Thomas’ crush, however, turned out to be straight. But his relationship with his chosen father flourished.
“I want to make him my son,’ Thomas recalls Harris asking his mother, who initially raised him alone. “And she was like, ‘Absolutely. He could use the father figure.’ “Eventually, he fully adopted me,” Thomas said. “He’s been my dad as long as I can remember.”
Thomas tells Georgia Voice that he expects to be overcome with emotion when he gets to perform for his dad.
“Blood doesn’t make you family,” Thomas said. “I choose you, which makes us as close and tight as anybody.”
Harris still resides in Atlanta. Thomas says his dad has intentionally chosen a matinee performance to ensure he’s alert and won’t miss a moment of his son’s artistry, which, as a swing performer can be different depending on the day.
“There will be days where I’m a zebra, a giraffe, a gazelle, a shrub, and at any moment’s notice, I have to be ready to go on,” Thomas said. “So if someone gets injured or someone gets sick or someone just malfunctions in costuming, “I’m expected to immediately jump on stage and make the show go as seamlessly as possible.”

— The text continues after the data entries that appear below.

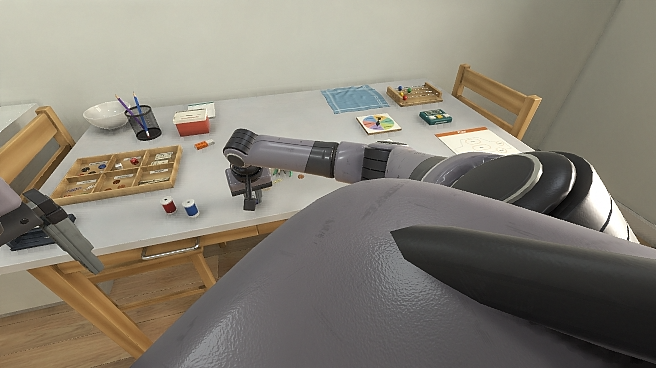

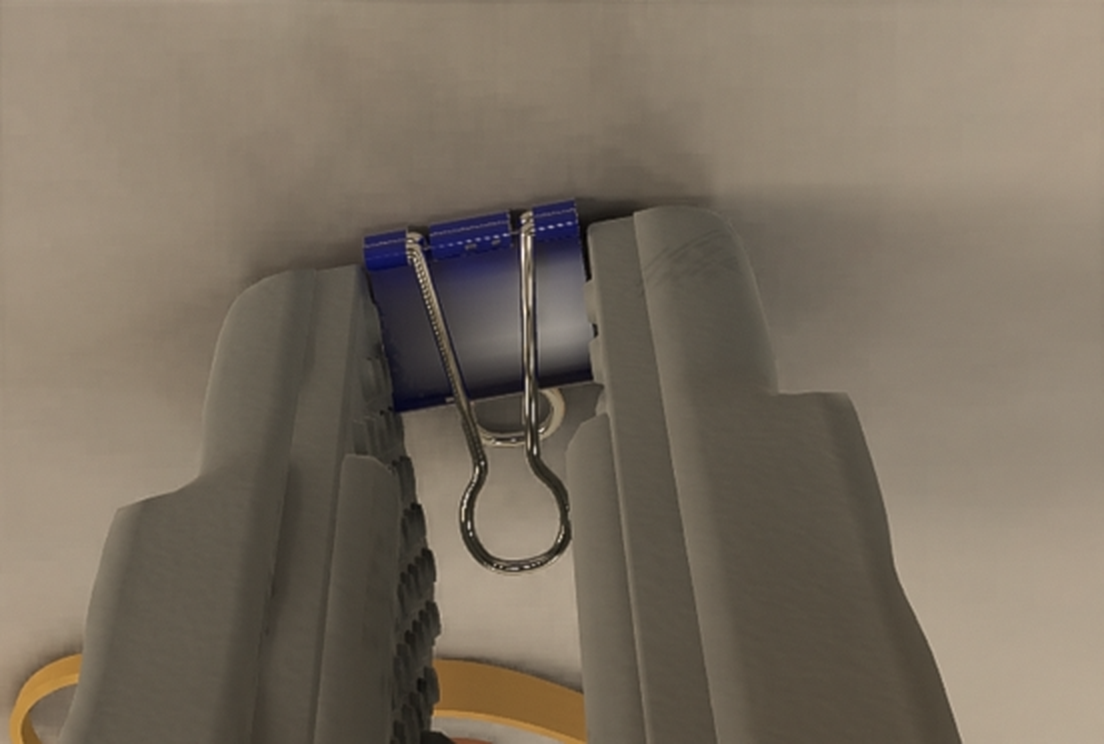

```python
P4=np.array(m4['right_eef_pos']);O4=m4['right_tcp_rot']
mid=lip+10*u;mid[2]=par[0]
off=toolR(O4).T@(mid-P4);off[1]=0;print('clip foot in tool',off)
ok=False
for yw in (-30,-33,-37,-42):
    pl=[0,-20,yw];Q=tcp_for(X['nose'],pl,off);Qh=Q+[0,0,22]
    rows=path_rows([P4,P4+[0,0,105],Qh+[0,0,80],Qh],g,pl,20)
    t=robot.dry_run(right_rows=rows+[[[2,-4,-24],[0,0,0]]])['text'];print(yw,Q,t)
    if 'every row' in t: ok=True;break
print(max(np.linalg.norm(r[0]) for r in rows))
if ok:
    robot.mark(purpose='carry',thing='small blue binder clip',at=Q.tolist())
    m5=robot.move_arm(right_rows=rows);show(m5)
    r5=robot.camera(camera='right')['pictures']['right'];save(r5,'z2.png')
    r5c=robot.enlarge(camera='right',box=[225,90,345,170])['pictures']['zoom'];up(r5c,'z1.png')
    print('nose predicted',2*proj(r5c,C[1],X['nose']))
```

It’s a job expectation he has met for nearly a decade on tour with The Lion King, which, despite its grueling schedule and impact on creating and maintaining personal relationships, Thomas says he wouldn’t change a thing about his journey with the show.
“It sounds nice to be in a stable place, and I’m sure later down the line if it [Broadway] was offered, I would probably say yes, but as of now, I love traveling,” Thomas said, who plans to arrive in Atlanta early to spend a few days with his family before opening night at The Fox.
When it comes to maintaining contact with his dad, Thomas admits it can be a game of cat and mouse.
“He and I constantly schedule calls, and it’s so funny if we go more than two weeks without talking to each other, he’ll call me and say, ‘Tag you’re it,’ and just hang up,” he said. “And I’m like, Okay, it’s my turn,” Thomas said through laughter.
In a way, Thomas’ performance before his hometown audience, and especially his dad, will be his turn to show how far a dream born on the Southwest side of Atlanta can take a different kind of Simba and Mufasa.